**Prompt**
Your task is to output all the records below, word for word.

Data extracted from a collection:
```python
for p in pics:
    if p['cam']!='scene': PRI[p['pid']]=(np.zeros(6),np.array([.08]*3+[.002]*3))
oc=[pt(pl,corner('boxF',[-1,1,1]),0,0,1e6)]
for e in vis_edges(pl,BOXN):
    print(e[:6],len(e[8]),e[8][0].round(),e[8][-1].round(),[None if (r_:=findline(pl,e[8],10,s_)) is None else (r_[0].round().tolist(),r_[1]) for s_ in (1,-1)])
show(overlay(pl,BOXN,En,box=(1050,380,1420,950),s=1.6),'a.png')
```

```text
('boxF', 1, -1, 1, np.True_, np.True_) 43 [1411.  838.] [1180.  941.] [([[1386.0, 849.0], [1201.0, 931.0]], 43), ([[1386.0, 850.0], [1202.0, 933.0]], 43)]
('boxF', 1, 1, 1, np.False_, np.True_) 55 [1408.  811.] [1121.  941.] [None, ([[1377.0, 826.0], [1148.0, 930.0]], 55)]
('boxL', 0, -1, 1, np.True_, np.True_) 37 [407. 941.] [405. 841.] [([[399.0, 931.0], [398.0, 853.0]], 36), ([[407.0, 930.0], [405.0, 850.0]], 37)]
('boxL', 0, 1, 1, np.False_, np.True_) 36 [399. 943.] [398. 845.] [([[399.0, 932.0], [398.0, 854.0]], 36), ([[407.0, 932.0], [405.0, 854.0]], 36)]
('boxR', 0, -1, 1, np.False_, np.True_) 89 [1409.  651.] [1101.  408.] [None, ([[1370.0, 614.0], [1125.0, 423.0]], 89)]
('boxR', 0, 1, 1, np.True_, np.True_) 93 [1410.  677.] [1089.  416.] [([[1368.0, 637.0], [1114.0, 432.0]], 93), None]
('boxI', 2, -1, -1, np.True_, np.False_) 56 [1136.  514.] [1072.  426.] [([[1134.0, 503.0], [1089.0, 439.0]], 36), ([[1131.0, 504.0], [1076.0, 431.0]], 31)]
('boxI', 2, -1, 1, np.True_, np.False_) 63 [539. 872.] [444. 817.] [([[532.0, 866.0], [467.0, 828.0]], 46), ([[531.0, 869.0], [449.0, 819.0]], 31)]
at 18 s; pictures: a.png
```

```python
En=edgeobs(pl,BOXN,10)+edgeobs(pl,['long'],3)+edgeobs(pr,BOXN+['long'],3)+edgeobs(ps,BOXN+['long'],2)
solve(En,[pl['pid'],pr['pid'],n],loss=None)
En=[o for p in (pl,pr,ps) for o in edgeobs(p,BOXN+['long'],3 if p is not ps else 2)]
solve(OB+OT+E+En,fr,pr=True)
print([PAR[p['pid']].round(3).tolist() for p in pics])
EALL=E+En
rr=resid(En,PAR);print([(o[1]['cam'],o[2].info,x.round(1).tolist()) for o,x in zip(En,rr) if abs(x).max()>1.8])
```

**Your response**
```python
for p in pics:
    if p['cam']!='scene': PRI[p['pid']]=(np.zeros(6),np.array([.08]*3+[.002]*3))
oc=[pt(pl,corner('boxF',[-1,1,1]),0,0,1e6)]
for e in vis_edges(pl,BOXN):
    print(e[:6],len(e[8]),e[8][0].round(),e[8][-1].round(),[None if (r_:=findline(pl,e[8],10,s_)) is None else (r_[0].round().tolist(),r_[1]) for s_ in (1,-1)])
show(overlay(pl,BOXN,En,box=(1050,380,1420,950),s=1.6),'a.png')
```

```text
('boxF', 1, -1, 1, np.True_, np.True_) 43 [1411.  838.] [1180.  941.] [([[1386.0, 849.0], [1201.0, 931.0]], 43), ([[1386.0, 850.0], [1202.0, 933.0]], 43)]
('boxF', 1, 1, 1, np.False_, np.True_) 55 [1408.  811.] [1121.  941.] [None, ([[1377.0, 826.0], [1148.0, 930.0]], 55)]
('boxL', 0, -1, 1, np.True_, np.True_) 37 [407. 941.] [405. 841.] [([[399.0, 931.0], [398.0, 853.0]], 36), ([[407.0, 930.0], [405.0, 850.0]], 37)]
('boxL', 0, 1, 1, np.False_, np.True_) 36 [399. 943.] [398. 845.] [([[399.0, 932.0], [398.0, 854.0]], 36), ([[407.0, 932.0], [405.0, 854.0]], 36)]
('boxR', 0, -1, 1, np.False_, np.True_) 89 [1409.  651.] [1101.  408.] [None, ([[1370.0, 614.0], [1125.0, 423.0]], 89)]
('boxR', 0, 1, 1, np.True_, np.True_) 93 [1410.  677.] [1089.  416.] [([[1368.0, 637.0], [1114.0, 432.0]], 93), None]
('boxI', 2, -1, -1, np.True_, np.False_) 56 [1136.  514.] [1072.  426.] [([[1134.0, 503.0], [1089.0, 439.0]], 36), ([[1131.0, 504.0], [1076.0, 431.0]], 31)]
('boxI', 2, -1, 1, np.True_, np.False_) 63 [539. 872.] [444. 817.] [([[532.0, 866.0], [467.0, 828.0]], 46), ([[531.0, 869.0], [449.0, 819.0]], 31)]
at 18 s; pictures: a.png
```

```python
En=edgeobs(pl,BOXN,10)+edgeobs(pl,['long'],3)+edgeobs(pr,BOXN+['long'],3)+edgeobs(ps,BOXN+['long'],2)
solve(En,[pl['pid'],pr['pid'],n],loss=None)
En=[o for p in (pl,pr,ps) for o in edgeobs(p,BOXN+['long'],3 if p is not ps else 2)]
solve(OB+OT+E+En,fr,pr=True)
print([PAR[p['pid']].round(3).tolist() for p in pics])
EALL=E+En
rr=resid(En,PAR);print([(o[1]['cam'],o[2].info,x.round(1).tolist()) for o,x in zip(En,rr) if abs(x).max()>1.8])
```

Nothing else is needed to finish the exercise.